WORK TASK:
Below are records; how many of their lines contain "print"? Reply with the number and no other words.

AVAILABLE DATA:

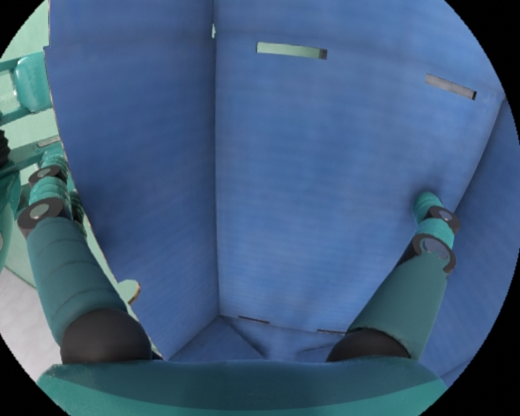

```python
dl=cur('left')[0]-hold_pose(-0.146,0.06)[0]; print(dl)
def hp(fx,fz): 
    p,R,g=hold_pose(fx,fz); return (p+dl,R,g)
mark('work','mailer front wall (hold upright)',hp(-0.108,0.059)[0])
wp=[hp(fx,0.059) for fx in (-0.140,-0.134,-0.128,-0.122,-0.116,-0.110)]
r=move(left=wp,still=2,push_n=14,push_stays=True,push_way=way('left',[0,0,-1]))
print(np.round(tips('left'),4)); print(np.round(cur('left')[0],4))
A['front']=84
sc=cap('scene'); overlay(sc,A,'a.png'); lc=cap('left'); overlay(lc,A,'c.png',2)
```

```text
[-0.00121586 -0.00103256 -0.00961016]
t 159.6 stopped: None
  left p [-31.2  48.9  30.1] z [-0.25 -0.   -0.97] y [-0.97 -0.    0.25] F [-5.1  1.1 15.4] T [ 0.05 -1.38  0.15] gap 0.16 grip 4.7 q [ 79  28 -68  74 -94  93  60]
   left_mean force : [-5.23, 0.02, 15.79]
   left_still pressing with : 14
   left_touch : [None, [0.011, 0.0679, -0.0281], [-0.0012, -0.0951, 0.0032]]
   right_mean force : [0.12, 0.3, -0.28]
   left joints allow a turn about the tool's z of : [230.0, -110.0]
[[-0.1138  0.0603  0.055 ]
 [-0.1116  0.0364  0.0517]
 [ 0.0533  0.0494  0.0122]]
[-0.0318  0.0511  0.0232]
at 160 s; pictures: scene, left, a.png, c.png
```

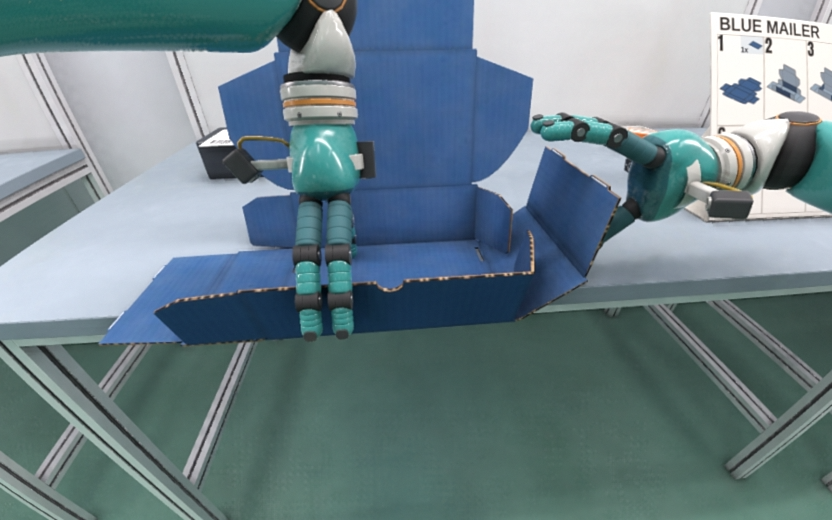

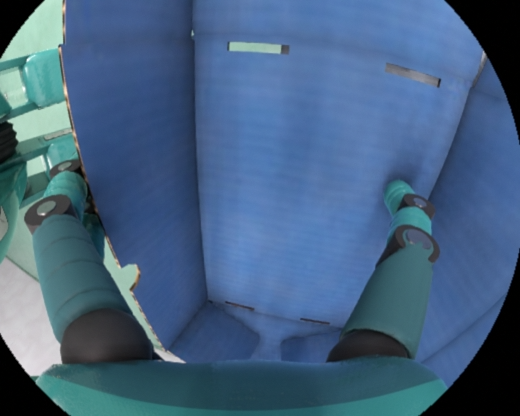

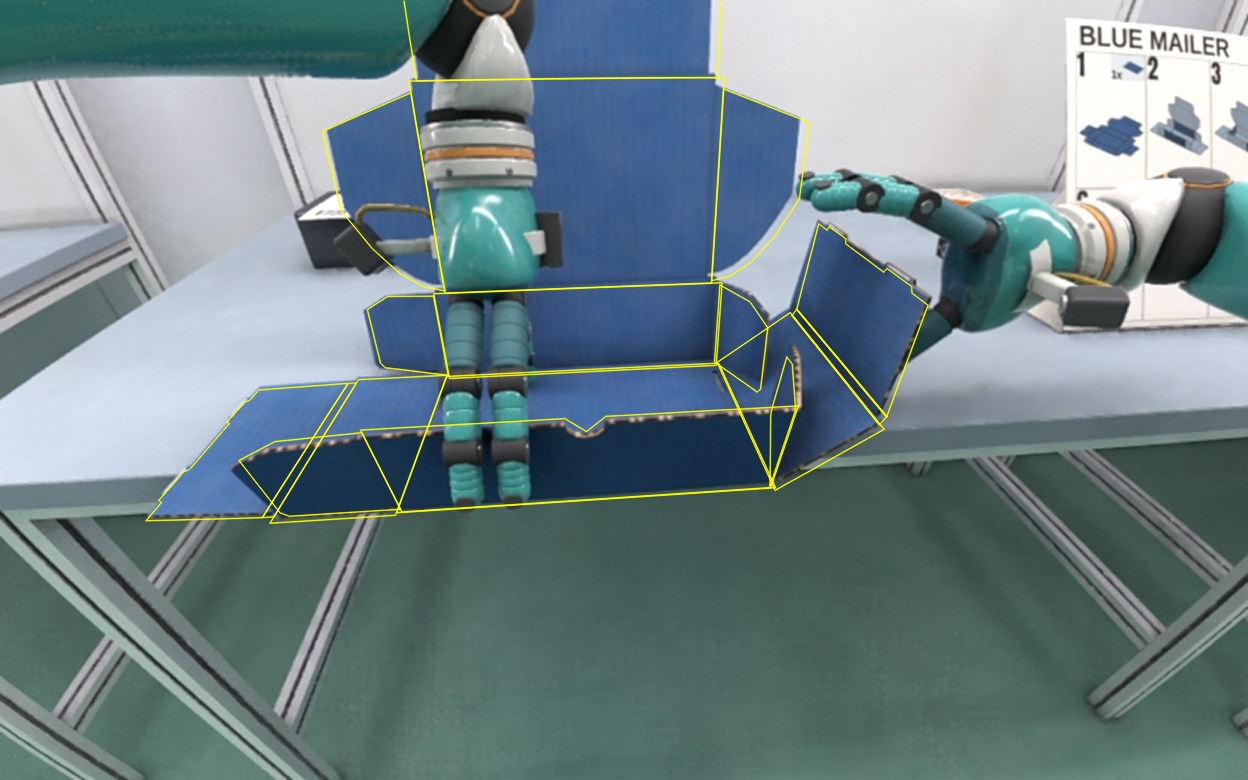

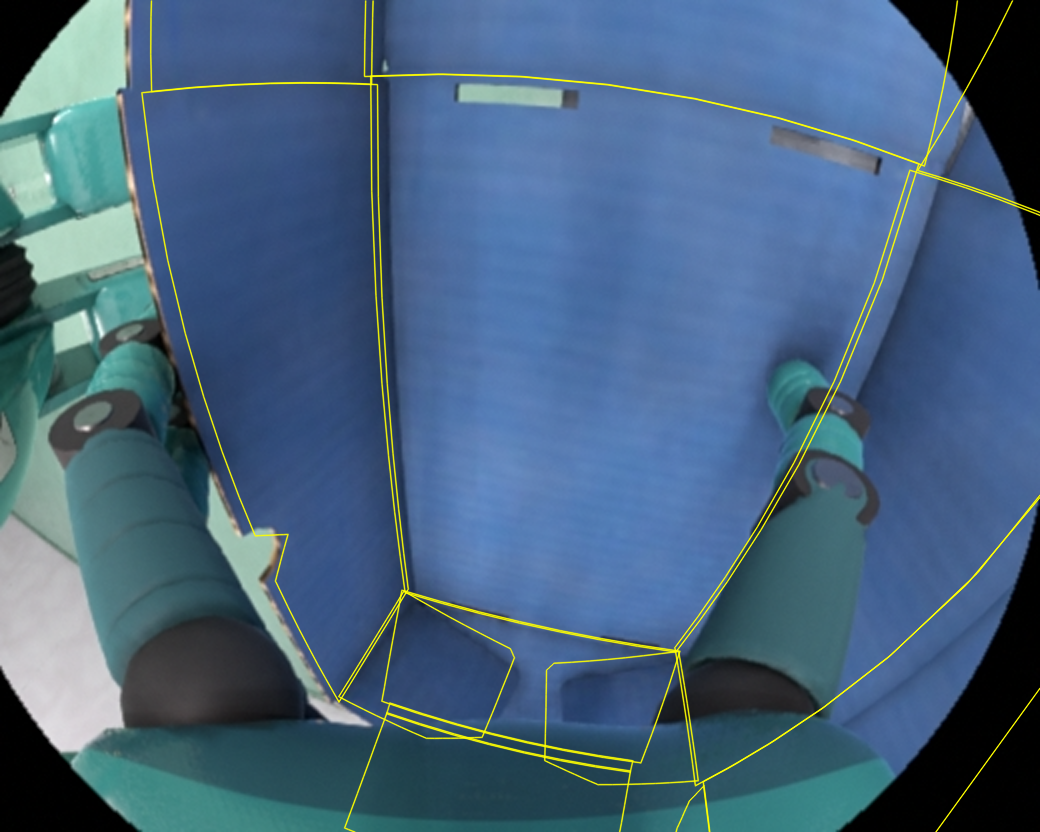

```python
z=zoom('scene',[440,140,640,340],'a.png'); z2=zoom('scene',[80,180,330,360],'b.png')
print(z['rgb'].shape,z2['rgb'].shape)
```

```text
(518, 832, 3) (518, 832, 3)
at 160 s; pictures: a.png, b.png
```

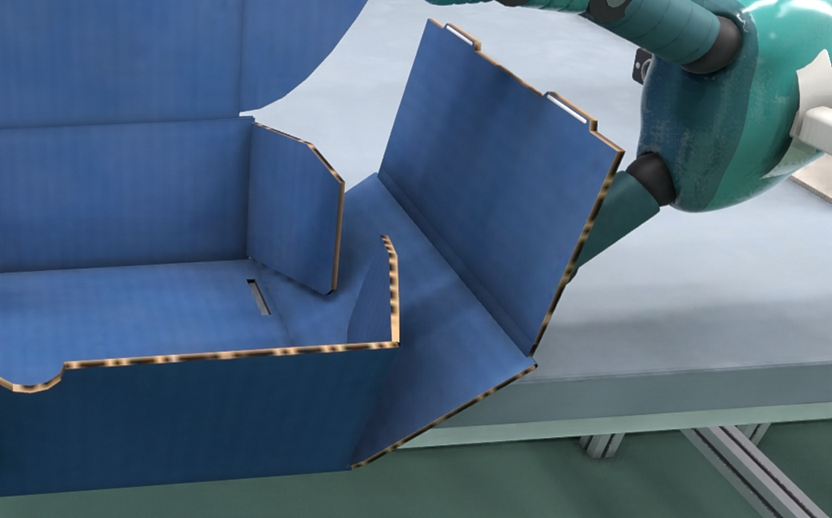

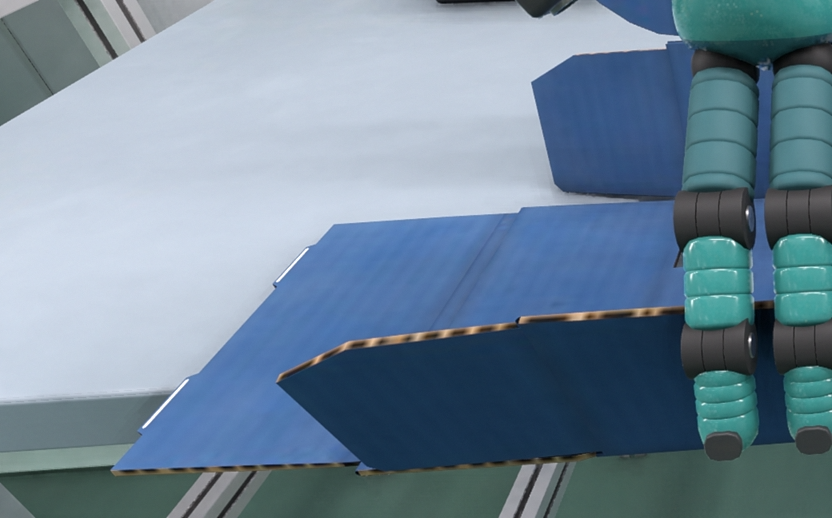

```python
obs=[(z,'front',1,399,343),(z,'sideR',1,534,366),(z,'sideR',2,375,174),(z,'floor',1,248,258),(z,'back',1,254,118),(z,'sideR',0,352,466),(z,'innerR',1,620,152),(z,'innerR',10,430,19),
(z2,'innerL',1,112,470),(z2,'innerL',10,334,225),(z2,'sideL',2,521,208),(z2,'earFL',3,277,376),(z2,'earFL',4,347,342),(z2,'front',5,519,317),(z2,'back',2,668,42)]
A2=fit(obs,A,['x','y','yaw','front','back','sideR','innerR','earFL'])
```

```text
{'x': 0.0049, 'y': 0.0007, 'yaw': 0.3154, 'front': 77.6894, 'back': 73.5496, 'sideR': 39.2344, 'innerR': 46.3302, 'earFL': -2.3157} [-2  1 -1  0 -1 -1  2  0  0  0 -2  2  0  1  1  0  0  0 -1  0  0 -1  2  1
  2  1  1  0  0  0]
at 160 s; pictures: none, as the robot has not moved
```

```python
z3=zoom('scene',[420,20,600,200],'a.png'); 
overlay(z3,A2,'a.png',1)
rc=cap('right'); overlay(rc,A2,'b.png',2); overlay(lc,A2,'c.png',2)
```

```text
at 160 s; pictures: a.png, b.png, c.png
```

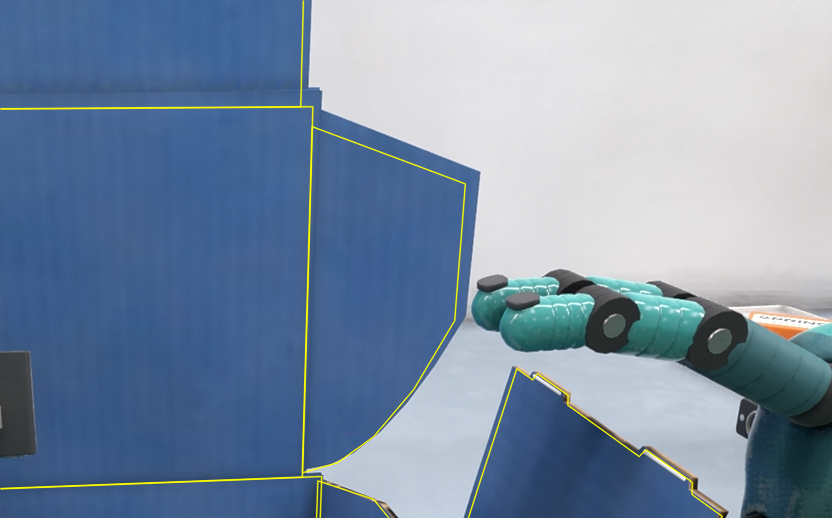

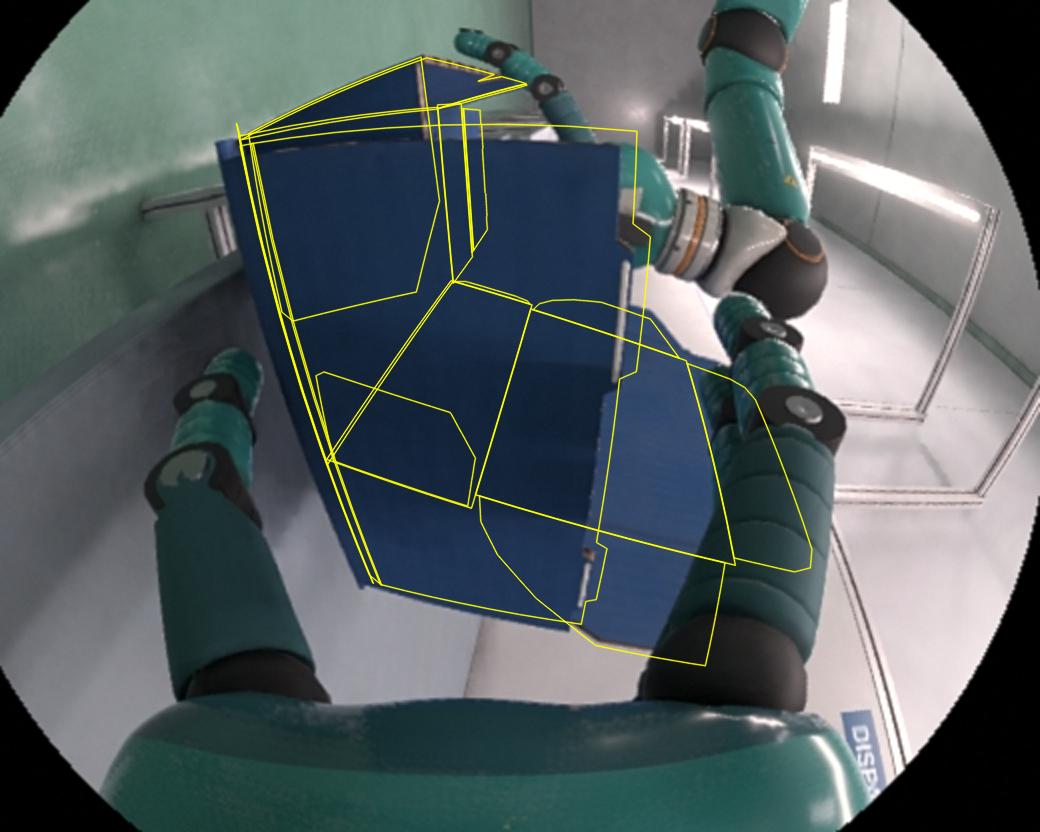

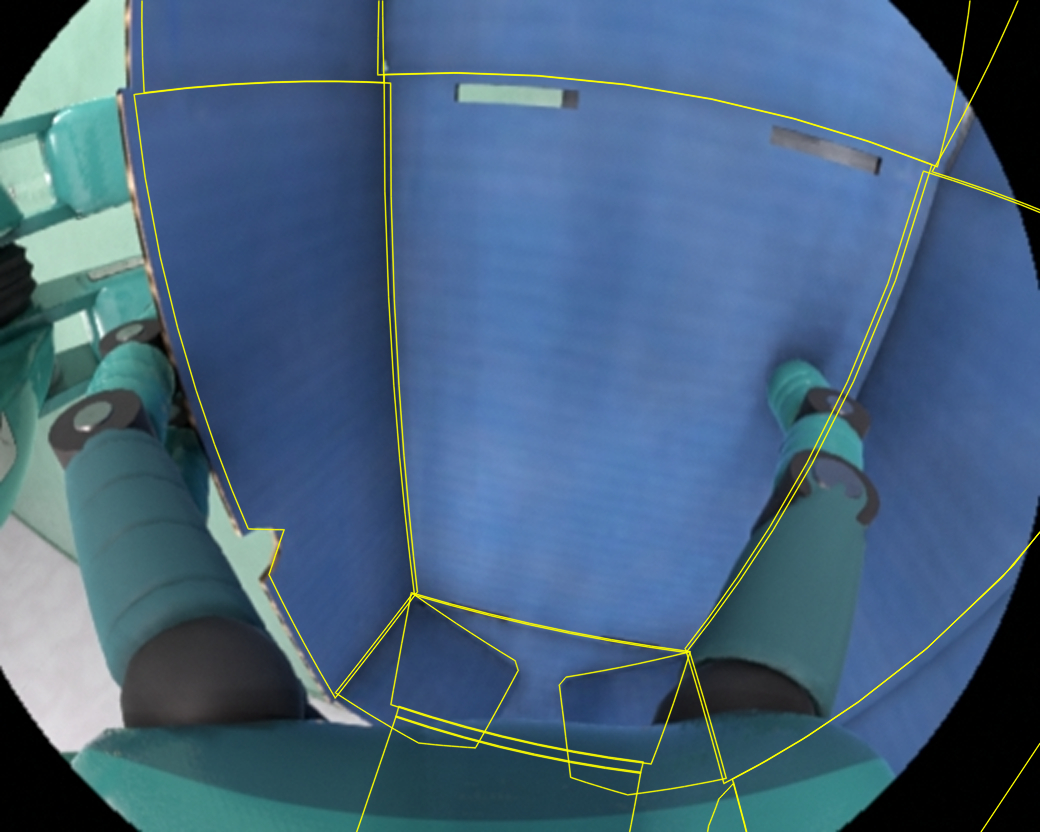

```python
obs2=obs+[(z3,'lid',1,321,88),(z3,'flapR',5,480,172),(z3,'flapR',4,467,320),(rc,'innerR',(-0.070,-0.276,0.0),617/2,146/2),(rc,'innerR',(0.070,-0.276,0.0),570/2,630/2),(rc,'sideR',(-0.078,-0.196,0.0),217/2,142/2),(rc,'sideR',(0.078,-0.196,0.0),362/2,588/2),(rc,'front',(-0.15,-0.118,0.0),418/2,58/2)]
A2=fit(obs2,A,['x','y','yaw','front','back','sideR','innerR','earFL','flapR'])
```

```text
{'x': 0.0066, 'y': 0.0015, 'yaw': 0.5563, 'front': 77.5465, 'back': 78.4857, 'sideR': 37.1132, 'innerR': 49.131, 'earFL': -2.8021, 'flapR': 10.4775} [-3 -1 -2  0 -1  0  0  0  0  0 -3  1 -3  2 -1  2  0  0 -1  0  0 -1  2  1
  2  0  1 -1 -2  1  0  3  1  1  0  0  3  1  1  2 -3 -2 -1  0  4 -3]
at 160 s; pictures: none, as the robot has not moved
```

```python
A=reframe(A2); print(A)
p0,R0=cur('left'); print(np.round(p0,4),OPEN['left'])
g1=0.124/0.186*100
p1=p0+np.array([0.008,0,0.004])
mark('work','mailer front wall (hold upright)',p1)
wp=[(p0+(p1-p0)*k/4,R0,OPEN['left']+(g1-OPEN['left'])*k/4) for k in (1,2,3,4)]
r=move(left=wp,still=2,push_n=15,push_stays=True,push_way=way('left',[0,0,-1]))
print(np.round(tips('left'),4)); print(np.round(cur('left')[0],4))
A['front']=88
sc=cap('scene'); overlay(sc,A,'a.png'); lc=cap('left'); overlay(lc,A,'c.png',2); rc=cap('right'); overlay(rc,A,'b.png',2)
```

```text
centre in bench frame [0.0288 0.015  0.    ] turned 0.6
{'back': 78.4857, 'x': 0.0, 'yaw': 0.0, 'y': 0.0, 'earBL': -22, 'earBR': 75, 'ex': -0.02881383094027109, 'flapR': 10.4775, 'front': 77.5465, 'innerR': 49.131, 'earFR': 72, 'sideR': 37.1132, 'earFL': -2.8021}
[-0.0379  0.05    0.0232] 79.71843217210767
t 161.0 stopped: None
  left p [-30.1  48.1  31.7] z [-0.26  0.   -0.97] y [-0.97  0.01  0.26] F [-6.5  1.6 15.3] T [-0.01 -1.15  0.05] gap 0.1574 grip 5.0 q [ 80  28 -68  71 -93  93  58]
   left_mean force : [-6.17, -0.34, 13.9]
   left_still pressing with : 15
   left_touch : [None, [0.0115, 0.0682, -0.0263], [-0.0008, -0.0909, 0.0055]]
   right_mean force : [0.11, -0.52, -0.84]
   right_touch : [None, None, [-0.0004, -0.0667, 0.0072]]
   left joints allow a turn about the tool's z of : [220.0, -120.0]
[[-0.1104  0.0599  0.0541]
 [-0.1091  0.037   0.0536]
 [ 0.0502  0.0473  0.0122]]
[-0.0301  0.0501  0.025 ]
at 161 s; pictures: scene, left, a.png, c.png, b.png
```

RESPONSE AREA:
6